De hecho, en la última década los precios de los estudios universitarios oficiales en Cataluña ya han subido significativamente: al principio crecieron anualmente 1 punto por encima del IPC, pero últimamente los aumentos anuales han oscilado entre 3 y 12 puntos por encima del IPC, según las titulaciones. Sin embargo, este inicio de curso las autoridades universitarias catalanas han hecho notar que el importe de las matrículas «sólo» representa del orden del 10% de los costes de funcionamiento de las universidades públicas y, más o menos explícitamente, han apuntado la conveniencia o la necesidad de que esta proporción aumente. Convendría no perder de vista, sin embargo, que las universidades públicas son las responsables de la mayor parte de la investigación que se hace en nuestro país y que, por tanto, este porcentaje debería calcularse, en todo caso, en relación con el coste de la actividad docente y no con el total de los costes universitarios, si es que no se pretende que el estudiantado y sus familias paguen también la investigación. En cualquier caso, ¿conviene o no aumentar la proporción de los costes cubierta por los precios de matrícula?

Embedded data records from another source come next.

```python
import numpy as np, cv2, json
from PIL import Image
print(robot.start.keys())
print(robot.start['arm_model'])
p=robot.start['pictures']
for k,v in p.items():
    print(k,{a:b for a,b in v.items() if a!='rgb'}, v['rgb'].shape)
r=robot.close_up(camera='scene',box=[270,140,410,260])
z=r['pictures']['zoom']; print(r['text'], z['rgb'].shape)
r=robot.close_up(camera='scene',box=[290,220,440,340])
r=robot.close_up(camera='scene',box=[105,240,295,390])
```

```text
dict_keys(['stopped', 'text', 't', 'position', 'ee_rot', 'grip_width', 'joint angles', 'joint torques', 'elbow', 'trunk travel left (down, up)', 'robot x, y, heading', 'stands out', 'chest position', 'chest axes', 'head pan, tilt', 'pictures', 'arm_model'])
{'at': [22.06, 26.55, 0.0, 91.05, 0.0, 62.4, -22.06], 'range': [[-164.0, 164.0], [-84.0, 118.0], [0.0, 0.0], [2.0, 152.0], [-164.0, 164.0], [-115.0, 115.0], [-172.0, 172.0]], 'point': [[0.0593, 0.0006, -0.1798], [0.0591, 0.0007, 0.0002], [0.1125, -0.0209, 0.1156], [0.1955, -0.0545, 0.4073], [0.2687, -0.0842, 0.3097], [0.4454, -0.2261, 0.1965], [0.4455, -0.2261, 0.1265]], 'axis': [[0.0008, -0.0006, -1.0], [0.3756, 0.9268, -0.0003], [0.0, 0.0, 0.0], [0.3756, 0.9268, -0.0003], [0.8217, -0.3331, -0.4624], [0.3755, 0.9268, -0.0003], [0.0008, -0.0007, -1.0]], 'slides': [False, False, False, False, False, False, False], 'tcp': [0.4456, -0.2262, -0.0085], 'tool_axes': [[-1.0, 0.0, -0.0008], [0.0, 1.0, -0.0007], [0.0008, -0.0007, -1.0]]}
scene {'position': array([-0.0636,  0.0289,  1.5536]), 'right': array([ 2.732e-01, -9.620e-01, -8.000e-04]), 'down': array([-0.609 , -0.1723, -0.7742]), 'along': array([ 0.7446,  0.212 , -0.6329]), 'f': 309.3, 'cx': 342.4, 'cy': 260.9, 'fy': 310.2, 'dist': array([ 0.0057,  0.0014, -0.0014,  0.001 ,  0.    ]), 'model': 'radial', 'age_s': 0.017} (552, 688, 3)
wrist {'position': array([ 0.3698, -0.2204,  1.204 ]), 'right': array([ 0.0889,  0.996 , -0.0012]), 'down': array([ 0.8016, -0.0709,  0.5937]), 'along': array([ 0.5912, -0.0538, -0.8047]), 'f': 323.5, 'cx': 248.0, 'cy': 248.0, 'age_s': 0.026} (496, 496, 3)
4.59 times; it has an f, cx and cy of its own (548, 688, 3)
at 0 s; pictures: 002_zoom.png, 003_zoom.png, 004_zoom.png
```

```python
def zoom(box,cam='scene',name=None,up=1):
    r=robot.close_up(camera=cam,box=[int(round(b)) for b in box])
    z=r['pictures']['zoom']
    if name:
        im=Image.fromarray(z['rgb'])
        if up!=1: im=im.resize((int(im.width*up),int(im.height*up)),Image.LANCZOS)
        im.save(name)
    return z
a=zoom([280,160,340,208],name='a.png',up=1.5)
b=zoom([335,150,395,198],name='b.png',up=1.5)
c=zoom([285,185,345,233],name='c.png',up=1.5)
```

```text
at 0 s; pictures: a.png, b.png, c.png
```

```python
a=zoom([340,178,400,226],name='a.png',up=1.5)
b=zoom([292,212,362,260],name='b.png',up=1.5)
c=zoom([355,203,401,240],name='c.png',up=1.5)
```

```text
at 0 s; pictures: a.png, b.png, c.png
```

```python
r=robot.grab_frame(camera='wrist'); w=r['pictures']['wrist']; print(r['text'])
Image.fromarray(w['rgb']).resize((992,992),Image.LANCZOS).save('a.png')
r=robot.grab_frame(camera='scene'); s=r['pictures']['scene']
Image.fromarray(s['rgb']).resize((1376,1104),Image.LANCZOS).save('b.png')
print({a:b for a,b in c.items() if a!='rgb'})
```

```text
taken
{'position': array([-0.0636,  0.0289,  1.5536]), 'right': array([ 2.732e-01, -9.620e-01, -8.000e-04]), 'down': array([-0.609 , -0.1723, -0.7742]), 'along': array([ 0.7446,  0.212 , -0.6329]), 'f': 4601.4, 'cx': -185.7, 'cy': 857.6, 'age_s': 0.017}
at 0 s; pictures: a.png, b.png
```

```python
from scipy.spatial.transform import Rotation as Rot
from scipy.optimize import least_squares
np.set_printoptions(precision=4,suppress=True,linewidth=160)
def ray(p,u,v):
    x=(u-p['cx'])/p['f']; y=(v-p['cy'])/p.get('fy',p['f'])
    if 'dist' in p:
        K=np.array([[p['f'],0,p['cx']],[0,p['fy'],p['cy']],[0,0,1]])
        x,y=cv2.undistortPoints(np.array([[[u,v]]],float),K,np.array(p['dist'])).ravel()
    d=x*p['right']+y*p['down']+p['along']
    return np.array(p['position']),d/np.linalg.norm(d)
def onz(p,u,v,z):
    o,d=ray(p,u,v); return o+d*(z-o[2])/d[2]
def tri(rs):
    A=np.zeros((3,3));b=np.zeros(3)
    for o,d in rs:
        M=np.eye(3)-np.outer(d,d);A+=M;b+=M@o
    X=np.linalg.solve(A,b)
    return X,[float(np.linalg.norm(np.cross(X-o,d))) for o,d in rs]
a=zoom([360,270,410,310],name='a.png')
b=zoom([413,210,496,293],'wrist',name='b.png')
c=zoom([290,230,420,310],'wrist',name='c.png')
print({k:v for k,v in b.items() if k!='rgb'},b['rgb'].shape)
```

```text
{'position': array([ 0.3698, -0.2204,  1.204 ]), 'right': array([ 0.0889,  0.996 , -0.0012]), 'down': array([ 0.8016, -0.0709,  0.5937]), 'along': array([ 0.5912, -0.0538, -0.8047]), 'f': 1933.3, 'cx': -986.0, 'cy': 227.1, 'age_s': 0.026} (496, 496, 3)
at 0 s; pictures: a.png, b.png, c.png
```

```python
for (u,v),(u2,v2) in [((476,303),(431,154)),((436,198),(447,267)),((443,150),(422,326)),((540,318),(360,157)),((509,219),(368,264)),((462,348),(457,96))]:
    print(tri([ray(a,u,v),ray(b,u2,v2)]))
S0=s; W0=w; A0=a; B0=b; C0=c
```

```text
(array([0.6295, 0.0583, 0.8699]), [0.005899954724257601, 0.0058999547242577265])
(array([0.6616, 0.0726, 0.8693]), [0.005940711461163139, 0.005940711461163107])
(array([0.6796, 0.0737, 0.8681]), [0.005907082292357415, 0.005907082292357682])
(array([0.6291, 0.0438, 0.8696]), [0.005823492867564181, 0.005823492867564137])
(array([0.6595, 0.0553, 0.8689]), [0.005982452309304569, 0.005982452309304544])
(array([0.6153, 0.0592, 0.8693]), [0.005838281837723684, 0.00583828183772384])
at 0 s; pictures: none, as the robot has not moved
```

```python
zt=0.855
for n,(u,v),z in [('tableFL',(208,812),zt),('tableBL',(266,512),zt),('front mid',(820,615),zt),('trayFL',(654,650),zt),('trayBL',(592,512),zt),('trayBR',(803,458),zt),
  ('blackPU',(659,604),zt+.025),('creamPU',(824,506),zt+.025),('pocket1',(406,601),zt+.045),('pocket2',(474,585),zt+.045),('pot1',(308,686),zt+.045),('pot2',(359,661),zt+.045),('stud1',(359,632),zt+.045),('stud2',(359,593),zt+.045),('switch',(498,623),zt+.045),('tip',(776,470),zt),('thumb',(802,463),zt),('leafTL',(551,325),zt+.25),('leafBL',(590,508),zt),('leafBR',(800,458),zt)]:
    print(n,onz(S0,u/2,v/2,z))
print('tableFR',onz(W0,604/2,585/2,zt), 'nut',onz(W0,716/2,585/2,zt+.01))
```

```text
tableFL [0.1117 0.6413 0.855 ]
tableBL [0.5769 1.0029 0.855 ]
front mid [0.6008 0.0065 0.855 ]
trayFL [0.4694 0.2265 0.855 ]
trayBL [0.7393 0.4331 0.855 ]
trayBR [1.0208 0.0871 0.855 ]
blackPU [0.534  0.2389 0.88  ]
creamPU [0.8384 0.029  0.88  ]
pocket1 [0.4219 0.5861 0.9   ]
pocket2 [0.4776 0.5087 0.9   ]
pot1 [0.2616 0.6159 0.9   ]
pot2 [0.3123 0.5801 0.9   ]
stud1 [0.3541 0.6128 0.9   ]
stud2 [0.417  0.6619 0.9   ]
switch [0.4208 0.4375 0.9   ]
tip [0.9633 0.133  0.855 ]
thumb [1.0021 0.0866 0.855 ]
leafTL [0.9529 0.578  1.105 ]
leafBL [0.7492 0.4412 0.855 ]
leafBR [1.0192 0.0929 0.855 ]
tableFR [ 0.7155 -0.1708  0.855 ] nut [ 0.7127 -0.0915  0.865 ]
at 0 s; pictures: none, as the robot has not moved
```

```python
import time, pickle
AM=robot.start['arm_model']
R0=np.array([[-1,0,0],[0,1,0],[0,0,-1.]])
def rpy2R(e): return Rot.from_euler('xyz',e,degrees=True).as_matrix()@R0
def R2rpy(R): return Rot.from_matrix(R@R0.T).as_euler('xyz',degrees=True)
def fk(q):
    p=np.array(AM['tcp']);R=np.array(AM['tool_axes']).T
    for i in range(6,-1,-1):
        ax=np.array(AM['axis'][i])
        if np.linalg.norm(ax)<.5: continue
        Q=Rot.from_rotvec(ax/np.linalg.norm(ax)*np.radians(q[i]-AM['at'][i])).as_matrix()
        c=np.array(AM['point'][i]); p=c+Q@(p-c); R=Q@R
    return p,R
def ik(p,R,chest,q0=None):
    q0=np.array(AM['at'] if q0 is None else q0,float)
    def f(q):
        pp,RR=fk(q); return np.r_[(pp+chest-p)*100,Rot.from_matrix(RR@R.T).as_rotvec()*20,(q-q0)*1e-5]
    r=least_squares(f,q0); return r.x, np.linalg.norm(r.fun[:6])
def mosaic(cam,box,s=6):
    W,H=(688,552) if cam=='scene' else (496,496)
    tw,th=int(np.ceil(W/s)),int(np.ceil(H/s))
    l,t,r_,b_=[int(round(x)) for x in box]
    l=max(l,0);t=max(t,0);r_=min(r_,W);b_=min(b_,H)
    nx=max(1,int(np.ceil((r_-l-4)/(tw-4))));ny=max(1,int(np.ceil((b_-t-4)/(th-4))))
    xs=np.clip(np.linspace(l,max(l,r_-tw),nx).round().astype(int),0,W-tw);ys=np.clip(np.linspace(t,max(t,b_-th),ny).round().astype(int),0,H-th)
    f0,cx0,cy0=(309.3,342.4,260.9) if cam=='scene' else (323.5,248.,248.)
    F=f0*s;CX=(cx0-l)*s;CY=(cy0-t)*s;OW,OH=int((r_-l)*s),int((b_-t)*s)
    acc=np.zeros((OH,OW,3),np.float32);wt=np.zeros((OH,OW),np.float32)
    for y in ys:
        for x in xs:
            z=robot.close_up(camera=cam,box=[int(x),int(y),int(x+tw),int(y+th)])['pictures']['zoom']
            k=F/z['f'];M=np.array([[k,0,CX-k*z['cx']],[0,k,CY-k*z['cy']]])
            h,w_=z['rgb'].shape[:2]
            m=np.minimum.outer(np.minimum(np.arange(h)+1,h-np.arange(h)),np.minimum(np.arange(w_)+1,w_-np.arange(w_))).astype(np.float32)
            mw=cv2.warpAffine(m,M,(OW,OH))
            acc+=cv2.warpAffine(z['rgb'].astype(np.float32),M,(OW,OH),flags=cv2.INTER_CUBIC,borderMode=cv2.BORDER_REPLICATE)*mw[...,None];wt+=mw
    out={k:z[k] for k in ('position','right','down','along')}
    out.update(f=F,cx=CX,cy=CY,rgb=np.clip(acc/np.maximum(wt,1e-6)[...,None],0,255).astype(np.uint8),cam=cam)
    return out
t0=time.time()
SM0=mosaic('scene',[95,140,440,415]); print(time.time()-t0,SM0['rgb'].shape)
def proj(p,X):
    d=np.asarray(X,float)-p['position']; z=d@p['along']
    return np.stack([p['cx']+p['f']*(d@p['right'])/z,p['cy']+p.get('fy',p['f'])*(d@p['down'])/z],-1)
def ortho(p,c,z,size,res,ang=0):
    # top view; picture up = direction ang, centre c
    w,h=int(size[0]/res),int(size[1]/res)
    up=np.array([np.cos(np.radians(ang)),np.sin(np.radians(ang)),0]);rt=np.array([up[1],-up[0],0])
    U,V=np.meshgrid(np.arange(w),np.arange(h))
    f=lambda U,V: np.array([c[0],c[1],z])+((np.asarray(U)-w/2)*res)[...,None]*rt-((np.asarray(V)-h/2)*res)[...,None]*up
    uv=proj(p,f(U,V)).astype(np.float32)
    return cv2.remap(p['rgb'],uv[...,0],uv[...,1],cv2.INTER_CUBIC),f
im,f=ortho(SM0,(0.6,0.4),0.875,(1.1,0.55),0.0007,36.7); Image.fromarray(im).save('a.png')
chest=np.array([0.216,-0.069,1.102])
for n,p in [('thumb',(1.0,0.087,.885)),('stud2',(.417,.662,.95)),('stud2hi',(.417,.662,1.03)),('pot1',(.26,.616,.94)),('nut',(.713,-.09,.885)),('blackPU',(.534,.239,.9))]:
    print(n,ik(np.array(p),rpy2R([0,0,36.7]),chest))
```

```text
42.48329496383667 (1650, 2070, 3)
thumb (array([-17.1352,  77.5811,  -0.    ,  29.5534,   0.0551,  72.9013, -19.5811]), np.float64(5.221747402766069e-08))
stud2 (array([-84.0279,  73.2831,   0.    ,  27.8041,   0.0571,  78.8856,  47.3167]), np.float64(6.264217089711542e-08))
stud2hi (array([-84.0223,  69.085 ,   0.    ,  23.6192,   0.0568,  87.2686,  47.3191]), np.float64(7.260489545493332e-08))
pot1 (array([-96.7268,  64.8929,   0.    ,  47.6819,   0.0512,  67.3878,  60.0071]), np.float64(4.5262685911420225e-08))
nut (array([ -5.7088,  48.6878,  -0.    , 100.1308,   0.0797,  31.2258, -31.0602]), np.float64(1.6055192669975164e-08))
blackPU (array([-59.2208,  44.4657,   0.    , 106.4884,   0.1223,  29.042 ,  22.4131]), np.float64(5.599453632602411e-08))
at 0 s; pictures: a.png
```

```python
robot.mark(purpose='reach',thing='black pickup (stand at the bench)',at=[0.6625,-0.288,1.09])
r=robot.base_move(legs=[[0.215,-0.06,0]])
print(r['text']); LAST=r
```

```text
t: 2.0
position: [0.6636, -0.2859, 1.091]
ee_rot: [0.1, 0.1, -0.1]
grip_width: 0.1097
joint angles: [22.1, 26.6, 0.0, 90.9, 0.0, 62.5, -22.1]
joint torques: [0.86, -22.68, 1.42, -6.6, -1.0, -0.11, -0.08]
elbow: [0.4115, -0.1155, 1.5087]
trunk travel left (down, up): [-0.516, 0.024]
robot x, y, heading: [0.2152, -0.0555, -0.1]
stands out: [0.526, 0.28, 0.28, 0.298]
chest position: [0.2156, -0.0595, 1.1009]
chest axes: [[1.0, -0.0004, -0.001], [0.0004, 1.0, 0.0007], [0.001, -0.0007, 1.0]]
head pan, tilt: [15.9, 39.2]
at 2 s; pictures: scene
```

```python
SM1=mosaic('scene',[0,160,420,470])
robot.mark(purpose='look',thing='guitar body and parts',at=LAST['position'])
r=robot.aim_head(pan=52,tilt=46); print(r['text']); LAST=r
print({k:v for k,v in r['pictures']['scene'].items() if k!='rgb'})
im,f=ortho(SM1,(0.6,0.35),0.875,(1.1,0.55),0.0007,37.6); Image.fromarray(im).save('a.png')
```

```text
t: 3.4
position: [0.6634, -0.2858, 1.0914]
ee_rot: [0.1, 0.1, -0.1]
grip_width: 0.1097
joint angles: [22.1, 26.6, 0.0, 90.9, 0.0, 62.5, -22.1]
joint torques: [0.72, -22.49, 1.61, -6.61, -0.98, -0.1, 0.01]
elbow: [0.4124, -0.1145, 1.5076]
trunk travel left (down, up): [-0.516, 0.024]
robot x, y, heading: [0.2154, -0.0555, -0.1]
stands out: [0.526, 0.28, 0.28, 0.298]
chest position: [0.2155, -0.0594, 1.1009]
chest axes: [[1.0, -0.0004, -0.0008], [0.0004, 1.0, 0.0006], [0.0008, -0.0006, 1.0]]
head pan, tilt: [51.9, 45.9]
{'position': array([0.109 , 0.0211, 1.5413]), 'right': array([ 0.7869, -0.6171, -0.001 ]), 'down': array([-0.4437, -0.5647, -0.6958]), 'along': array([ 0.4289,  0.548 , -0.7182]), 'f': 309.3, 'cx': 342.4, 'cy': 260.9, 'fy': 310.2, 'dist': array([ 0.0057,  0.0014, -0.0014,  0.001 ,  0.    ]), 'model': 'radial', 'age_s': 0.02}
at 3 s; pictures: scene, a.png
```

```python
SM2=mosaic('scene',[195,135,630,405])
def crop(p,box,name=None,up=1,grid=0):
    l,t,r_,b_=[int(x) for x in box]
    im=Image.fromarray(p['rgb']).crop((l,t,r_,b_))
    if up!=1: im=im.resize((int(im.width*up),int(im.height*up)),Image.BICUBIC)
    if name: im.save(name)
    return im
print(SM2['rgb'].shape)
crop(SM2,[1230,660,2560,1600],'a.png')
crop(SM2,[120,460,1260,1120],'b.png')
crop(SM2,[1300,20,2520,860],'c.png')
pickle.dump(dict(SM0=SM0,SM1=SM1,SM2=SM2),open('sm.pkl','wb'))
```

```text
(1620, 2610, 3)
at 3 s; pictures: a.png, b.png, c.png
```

Se argumenta que a la universidad no acceden mayoritariamente las clases más desfavorecidas y que, por consiguiente, el conjunto de la ciudadanía está sufragando, a través de los impuestos, la formación superior de personas que podrían afrontar su coste. Este argumento menosprecia el efecto disuasorio que un aumento de los precios tendría, justamente, sobre las personas con menos recursos.
Es cierto que disponer de una titulación universitaria favorece una situación laboral mejor y mejor remunerada. Por ello, justamente, es importante garantizar que el acceso a los estudios se produzca en función de los méritos y el esfuerzo personal de la juventud, y no en función de sus posibilidades económicas. Sería necesaria, pues, una política decidida de becas-salario que permitiera que la decisión de seguir o no estudios universitarios no dependiera de la necesidad de incorporarse al mundo laboral, y abandonar la política de créditos que se puso en marcha recientemente en España para los estudios de máster -con éxito más bien escaso- y que algunos preconizan también para los estudios de grado, política cuyas desastrosas consecuencias conocemos por las experiencias del mundo anglosajón.
La generalización de una metodología docente basada en grupos de clase reducidos y atención personalizada al estudiante, que en estos momentos se exige y se está implantando en nuestras universidades públicas, resulta incompatible con el recorte de la financiación que éstas ya han empezado a sufrir y que algunos quisieran más radical. Y todavía es más irritante oír -a veces, en boca de las mismas personas- la apología de la sociedad del conocimiento y, al mismo tiempo, la de la reducción del número de estudiantes universitarios, las proclamas por un cambio de modelo productivo basado en el conocimiento y, al mismo tiempo, por la reducción de la subvención pública de la universidad.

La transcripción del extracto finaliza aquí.